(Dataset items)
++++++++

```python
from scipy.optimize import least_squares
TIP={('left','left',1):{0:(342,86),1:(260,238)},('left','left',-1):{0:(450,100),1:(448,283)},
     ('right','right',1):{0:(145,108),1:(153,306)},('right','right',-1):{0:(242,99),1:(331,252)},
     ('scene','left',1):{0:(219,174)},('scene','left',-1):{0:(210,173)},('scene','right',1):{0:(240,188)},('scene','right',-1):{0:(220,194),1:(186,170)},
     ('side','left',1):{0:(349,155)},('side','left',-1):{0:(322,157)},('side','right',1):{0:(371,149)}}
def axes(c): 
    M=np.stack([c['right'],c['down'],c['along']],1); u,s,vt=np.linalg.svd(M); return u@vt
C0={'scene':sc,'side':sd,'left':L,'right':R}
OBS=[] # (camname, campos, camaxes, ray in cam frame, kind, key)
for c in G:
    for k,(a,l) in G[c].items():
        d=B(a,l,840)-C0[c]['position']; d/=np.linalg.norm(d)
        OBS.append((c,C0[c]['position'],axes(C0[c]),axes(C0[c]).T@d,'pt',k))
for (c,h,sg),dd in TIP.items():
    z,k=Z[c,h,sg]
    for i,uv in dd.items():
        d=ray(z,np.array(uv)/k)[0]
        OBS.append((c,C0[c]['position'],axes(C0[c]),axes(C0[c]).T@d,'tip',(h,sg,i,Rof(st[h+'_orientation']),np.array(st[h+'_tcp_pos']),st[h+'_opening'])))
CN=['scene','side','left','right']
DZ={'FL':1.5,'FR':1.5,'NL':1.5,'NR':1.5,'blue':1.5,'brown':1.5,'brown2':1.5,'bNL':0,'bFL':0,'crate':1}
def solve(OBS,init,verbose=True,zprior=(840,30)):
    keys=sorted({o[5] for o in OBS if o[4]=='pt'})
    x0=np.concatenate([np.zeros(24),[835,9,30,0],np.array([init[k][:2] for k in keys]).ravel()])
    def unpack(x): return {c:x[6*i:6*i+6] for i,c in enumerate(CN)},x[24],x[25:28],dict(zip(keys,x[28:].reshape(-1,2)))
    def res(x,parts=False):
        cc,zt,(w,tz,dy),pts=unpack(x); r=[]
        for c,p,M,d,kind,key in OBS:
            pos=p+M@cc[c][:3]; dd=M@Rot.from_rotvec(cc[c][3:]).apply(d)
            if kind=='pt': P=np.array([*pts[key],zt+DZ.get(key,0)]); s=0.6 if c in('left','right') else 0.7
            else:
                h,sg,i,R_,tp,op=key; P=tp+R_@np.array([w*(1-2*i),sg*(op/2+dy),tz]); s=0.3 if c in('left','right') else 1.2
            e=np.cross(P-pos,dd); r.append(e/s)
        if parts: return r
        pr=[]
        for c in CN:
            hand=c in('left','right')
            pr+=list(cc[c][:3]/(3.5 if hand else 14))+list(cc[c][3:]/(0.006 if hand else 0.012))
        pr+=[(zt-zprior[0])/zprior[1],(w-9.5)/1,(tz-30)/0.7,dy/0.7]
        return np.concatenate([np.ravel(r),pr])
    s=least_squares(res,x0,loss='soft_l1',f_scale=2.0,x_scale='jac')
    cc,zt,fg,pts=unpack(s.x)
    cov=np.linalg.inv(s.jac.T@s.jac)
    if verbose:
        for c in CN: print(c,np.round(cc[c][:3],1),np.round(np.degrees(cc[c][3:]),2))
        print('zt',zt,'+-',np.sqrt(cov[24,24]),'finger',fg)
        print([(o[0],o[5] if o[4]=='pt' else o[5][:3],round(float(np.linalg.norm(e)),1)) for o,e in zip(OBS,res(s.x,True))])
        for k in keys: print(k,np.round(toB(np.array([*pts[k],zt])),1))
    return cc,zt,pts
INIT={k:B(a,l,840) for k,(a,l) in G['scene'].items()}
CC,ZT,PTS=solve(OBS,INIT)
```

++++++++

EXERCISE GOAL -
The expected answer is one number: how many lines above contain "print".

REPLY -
4